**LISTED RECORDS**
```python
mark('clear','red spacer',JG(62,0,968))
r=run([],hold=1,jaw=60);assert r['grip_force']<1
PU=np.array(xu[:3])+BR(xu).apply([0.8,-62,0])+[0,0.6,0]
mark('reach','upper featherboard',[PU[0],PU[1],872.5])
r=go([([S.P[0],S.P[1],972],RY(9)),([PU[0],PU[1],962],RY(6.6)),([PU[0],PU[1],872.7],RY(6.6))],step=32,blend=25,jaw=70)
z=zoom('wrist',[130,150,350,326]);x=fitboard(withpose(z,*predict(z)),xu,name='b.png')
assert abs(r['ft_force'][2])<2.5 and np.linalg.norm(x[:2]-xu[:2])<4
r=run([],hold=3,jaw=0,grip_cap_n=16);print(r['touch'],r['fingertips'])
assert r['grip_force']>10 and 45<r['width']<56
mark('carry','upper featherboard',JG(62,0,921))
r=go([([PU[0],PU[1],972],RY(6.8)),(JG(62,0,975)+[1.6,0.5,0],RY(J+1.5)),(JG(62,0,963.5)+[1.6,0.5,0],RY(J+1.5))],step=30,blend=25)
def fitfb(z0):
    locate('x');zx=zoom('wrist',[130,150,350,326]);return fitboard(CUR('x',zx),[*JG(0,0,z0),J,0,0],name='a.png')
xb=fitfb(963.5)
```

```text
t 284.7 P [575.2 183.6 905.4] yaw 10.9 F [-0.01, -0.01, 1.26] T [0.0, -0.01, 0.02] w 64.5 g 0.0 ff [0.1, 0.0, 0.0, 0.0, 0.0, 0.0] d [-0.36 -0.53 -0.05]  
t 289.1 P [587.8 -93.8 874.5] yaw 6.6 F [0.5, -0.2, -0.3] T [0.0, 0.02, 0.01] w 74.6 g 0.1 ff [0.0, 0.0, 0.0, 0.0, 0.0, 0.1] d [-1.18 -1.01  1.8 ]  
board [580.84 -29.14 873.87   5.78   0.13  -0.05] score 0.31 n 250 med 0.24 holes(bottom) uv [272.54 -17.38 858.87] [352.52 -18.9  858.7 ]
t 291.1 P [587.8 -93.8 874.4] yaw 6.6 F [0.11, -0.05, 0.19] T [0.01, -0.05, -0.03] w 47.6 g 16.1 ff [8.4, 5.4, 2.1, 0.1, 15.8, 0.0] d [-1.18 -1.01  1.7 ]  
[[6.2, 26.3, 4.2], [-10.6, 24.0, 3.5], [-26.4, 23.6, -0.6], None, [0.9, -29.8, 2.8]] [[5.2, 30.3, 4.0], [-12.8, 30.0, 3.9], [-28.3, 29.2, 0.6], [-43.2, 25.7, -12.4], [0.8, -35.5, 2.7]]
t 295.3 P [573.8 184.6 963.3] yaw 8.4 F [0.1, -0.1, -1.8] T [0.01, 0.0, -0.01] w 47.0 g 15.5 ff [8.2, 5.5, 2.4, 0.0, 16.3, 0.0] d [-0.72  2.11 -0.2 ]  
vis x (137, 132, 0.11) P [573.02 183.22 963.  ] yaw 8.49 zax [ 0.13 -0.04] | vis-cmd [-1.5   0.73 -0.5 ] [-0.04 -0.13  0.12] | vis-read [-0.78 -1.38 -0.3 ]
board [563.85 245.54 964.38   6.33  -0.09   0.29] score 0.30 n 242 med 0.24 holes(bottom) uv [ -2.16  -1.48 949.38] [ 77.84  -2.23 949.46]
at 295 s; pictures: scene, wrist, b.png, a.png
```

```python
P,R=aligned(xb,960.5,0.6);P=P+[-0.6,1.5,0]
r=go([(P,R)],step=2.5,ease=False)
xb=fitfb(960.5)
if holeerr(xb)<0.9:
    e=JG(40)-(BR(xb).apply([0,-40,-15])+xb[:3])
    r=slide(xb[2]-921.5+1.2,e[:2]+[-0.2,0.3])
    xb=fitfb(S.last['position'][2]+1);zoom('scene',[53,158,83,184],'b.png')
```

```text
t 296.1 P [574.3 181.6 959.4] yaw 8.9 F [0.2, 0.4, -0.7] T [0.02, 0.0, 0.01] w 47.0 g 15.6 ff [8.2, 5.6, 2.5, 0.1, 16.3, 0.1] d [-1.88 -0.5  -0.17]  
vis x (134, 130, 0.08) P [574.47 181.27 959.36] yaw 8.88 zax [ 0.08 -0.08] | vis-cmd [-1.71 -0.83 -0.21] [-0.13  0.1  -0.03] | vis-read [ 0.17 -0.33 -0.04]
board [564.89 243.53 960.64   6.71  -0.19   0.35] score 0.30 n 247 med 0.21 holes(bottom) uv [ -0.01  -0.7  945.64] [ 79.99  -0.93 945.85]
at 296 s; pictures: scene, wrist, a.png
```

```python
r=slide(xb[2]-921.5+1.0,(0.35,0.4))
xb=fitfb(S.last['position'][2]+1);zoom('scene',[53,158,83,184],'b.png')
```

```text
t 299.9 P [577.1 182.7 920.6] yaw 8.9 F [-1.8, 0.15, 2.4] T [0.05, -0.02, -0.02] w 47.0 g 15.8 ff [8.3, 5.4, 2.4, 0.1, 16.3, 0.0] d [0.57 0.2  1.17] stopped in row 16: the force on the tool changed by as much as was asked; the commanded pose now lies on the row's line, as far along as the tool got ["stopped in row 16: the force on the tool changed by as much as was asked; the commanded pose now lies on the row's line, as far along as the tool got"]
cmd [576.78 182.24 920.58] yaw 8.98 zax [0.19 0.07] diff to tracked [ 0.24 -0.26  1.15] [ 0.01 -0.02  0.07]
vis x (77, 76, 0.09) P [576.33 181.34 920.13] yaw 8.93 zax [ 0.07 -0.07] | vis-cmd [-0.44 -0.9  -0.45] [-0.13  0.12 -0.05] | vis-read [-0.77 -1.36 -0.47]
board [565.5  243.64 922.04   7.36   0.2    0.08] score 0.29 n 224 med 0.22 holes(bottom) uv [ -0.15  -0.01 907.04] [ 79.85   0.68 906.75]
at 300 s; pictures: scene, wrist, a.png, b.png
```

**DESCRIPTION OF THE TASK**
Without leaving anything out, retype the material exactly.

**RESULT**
```python
mark('clear','red spacer',JG(62,0,968))
r=run([],hold=1,jaw=60);assert r['grip_force']<1
PU=np.array(xu[:3])+BR(xu).apply([0.8,-62,0])+[0,0.6,0]
mark('reach','upper featherboard',[PU[0],PU[1],872.5])
r=go([([S.P[0],S.P[1],972],RY(9)),([PU[0],PU[1],962],RY(6.6)),([PU[0],PU[1],872.7],RY(6.6))],step=32,blend=25,jaw=70)
z=zoom('wrist',[130,150,350,326]);x=fitboard(withpose(z,*predict(z)),xu,name='b.png')
assert abs(r['ft_force'][2])<2.5 and np.linalg.norm(x[:2]-xu[:2])<4
r=run([],hold=3,jaw=0,grip_cap_n=16);print(r['touch'],r['fingertips'])
assert r['grip_force']>10 and 45<r['width']<56
mark('carry','upper featherboard',JG(62,0,921))
r=go([([PU[0],PU[1],972],RY(6.8)),(JG(62,0,975)+[1.6,0.5,0],RY(J+1.5)),(JG(62,0,963.5)+[1.6,0.5,0],RY(J+1.5))],step=30,blend=25)
def fitfb(z0):
    locate('x');zx=zoom('wrist',[130,150,350,326]);return fitboard(CUR('x',zx),[*JG(0,0,z0),J,0,0],name='a.png')
xb=fitfb(963.5)
```

```text
t 284.7 P [575.2 183.6 905.4] yaw 10.9 F [-0.01, -0.01, 1.26] T [0.0, -0.01, 0.02] w 64.5 g 0.0 ff [0.1, 0.0, 0.0, 0.0, 0.0, 0.0] d [-0.36 -0.53 -0.05]  
t 289.1 P [587.8 -93.8 874.5] yaw 6.6 F [0.5, -0.2, -0.3] T [0.0, 0.02, 0.01] w 74.6 g 0.1 ff [0.0, 0.0, 0.0, 0.0, 0.0, 0.1] d [-1.18 -1.01  1.8 ]  
board [580.84 -29.14 873.87   5.78   0.13  -0.05] score 0.31 n 250 med 0.24 holes(bottom) uv [272.54 -17.38 858.87] [352.52 -18.9  858.7 ]
t 291.1 P [587.8 -93.8 874.4] yaw 6.6 F [0.11, -0.05, 0.19] T [0.01, -0.05, -0.03] w 47.6 g 16.1 ff [8.4, 5.4, 2.1, 0.1, 15.8, 0.0] d [-1.18 -1.01  1.7 ]  
[[6.2, 26.3, 4.2], [-10.6, 24.0, 3.5], [-26.4, 23.6, -0.6], None, [0.9, -29.8, 2.8]] [[5.2, 30.3, 4.0], [-12.8, 30.0, 3.9], [-28.3, 29.2, 0.6], [-43.2, 25.7, -12.4], [0.8, -35.5, 2.7]]
t 295.3 P [573.8 184.6 963.3] yaw 8.4 F [0.1, -0.1, -1.8] T [0.01, 0.0, -0.01] w 47.0 g 15.5 ff [8.2, 5.5, 2.4, 0.0, 16.3, 0.0] d [-0.72  2.11 -0.2 ]  
vis x (137, 132, 0.11) P [573.02 183.22 963.  ] yaw 8.49 zax [ 0.13 -0.04] | vis-cmd [-1.5   0.73 -0.5 ] [-0.04 -0.13  0.12] | vis-read [-0.78 -1.38 -0.3 ]
board [563.85 245.54 964.38   6.33  -0.09   0.29] score 0.30 n 242 med 0.24 holes(bottom) uv [ -2.16  -1.48 949.38] [ 77.84  -2.23 949.46]
at 295 s; pictures: scene, wrist, b.png, a.png
```

```python
P,R=aligned(xb,960.5,0.6);P=P+[-0.6,1.5,0]
r=go([(P,R)],step=2.5,ease=False)
xb=fitfb(960.5)
if holeerr(xb)<0.9:
    e=JG(40)-(BR(xb).apply([0,-40,-15])+xb[:3])
    r=slide(xb[2]-921.5+1.2,e[:2]+[-0.2,0.3])
    xb=fitfb(S.last['position'][2]+1);zoom('scene',[53,158,83,184],'b.png')
```

```text
t 296.1 P [574.3 181.6 959.4] yaw 8.9 F [0.2, 0.4, -0.7] T [0.02, 0.0, 0.01] w 47.0 g 15.6 ff [8.2, 5.6, 2.5, 0.1, 16.3, 0.1] d [-1.88 -0.5  -0.17]  
vis x (134, 130, 0.08) P [574.47 181.27 959.36] yaw 8.88 zax [ 0.08 -0.08] | vis-cmd [-1.71 -0.83 -0.21] [-0.13  0.1  -0.03] | vis-read [ 0.17 -0.33 -0.04]
board [564.89 243.53 960.64   6.71  -0.19   0.35] score 0.30 n 247 med 0.21 holes(bottom) uv [ -0.01  -0.7  945.64] [ 79.99  -0.93 945.85]
at 296 s; pictures: scene, wrist, a.png
```

```python
r=slide(xb[2]-921.5+1.0,(0.35,0.4))
xb=fitfb(S.last['position'][2]+1);zoom('scene',[53,158,83,184],'b.png')
```

```text
t 299.9 P [577.1 182.7 920.6] yaw 8.9 F [-1.8, 0.15, 2.4] T [0.05, -0.02, -0.02] w 47.0 g 15.8 ff [8.3, 5.4, 2.4, 0.1, 16.3, 0.0] d [0.57 0.2  1.17] stopped in row 16: the force on the tool changed by as much as was asked; the commanded pose now lies on the row's line, as far along as the tool got ["stopped in row 16: the force on the tool changed by as much as was asked; the commanded pose now lies on the row's line, as far along as the tool got"]
cmd [576.78 182.24 920.58] yaw 8.98 zax [0.19 0.07] diff to tracked [ 0.24 -0.26  1.15] [ 0.01 -0.02  0.07]
vis x (77, 76, 0.09) P [576.33 181.34 920.13] yaw 8.93 zax [ 0.07 -0.07] | vis-cmd [-0.44 -0.9  -0.45] [-0.13  0.12 -0.05] | vis-read [-0.77 -1.36 -0.47]
board [565.5  243.64 922.04   7.36   0.2    0.08] score 0.29 n 224 med 0.22 holes(bottom) uv [ -0.15  -0.01 907.04] [ 79.85   0.68 906.75]
at 300 s; pictures: scene, wrist, a.png, b.png
```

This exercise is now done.